Hugh Leonard, 82; playwright won four Tonys for ‘Da’
NEW YORK – Hugh Leonard, the prolific Irish playwright, memoirist, travel writer, and dyspeptic newspaper columnist whose autobiographical play “Da” won four Tony Awards in 1978, including best play, died Thursday in Dublin. He was 82 and lived in Dalkey, the Dublin suburb where he grew up.
He died of multiple ailments in a hospital after having been ill for some time, his daughter, Danielle Byrne, said.

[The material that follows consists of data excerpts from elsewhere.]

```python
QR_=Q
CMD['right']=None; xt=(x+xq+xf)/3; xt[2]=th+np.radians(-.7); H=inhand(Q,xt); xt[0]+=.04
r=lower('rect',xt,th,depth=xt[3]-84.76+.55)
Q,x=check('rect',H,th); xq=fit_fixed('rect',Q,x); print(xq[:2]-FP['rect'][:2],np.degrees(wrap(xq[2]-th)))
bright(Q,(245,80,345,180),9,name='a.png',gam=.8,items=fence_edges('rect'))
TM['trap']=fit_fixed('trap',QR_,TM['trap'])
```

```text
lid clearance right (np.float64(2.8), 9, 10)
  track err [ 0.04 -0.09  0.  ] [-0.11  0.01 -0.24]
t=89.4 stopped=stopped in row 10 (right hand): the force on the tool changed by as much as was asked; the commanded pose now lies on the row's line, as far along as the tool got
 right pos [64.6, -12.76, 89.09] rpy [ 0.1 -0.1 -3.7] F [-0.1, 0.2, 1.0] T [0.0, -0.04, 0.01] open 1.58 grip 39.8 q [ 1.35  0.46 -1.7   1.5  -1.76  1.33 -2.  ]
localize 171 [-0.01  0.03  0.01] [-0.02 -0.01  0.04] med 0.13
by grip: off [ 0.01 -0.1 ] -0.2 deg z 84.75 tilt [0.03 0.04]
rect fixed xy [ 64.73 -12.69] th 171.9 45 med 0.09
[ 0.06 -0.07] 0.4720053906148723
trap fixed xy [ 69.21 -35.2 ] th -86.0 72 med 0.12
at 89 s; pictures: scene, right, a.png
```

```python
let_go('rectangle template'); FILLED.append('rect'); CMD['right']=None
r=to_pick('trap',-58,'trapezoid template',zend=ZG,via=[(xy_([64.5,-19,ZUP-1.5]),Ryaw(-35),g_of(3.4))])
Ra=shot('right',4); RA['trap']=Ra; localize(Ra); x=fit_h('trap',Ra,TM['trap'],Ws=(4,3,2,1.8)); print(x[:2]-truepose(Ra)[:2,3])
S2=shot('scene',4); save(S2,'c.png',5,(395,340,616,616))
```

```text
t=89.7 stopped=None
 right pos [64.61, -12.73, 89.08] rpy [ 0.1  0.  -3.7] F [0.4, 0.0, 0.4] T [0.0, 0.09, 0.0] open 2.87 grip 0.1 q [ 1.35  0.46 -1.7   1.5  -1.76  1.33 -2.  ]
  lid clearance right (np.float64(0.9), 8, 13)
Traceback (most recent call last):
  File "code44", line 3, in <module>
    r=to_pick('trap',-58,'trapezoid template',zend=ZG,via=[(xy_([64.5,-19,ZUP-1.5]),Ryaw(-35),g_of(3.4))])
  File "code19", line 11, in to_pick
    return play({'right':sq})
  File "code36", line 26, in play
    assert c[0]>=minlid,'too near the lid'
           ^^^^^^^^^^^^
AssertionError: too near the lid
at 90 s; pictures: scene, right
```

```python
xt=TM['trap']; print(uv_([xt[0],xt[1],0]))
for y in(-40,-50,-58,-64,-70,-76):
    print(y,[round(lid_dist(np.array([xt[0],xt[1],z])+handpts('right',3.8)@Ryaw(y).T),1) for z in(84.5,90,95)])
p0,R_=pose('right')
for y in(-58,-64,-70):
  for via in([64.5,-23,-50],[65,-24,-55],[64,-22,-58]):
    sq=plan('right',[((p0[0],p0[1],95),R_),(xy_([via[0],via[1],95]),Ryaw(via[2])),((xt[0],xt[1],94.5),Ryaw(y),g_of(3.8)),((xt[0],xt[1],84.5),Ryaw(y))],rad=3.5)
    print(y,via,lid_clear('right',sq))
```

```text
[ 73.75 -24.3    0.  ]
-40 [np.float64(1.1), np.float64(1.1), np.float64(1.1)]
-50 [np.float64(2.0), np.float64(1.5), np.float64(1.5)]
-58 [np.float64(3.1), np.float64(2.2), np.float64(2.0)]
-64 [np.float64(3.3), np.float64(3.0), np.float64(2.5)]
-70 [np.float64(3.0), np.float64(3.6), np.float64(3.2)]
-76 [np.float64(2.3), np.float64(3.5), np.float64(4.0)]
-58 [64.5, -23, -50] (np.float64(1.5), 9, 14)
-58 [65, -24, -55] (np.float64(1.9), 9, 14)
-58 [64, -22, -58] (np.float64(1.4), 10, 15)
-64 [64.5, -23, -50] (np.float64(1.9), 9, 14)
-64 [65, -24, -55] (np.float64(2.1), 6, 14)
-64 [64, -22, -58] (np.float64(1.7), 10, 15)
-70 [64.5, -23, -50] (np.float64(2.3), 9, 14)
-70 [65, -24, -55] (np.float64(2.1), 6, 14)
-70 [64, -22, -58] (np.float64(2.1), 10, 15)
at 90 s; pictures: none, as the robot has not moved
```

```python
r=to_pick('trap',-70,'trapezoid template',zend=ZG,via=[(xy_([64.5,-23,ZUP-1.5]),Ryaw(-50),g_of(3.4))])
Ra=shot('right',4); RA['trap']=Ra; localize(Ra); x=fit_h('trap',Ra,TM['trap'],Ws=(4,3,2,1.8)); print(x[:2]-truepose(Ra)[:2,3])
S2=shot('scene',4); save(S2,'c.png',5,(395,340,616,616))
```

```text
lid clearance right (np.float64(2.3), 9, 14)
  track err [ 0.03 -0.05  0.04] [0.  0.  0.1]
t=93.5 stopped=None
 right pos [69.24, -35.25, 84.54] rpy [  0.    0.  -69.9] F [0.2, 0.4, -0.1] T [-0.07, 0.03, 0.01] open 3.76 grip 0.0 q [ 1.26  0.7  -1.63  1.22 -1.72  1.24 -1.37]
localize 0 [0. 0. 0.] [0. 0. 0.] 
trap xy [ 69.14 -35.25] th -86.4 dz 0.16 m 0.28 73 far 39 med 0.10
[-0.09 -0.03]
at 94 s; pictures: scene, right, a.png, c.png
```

Mr. Leonard was a celebrity in Dublin, where his plays were produced at the city’s famed theaters – the Abbey, the Gate, and others – beginning in 1956; where his two volumes of autobiography, “Home Before Night” and “Out After Dark,” were widely read; and where he wrote a weekly column in The Sunday Independent, Ireland’s largest Sunday newspaper.
But in the United States he is largely known for “Da,” which was first produced in 1973 at the Olney Theater Center in Maryland. It tells the story of a successful playwright who returns home to Ireland after the death of his father – his “da” – and finds himself revisiting all the frustrations of their relationship.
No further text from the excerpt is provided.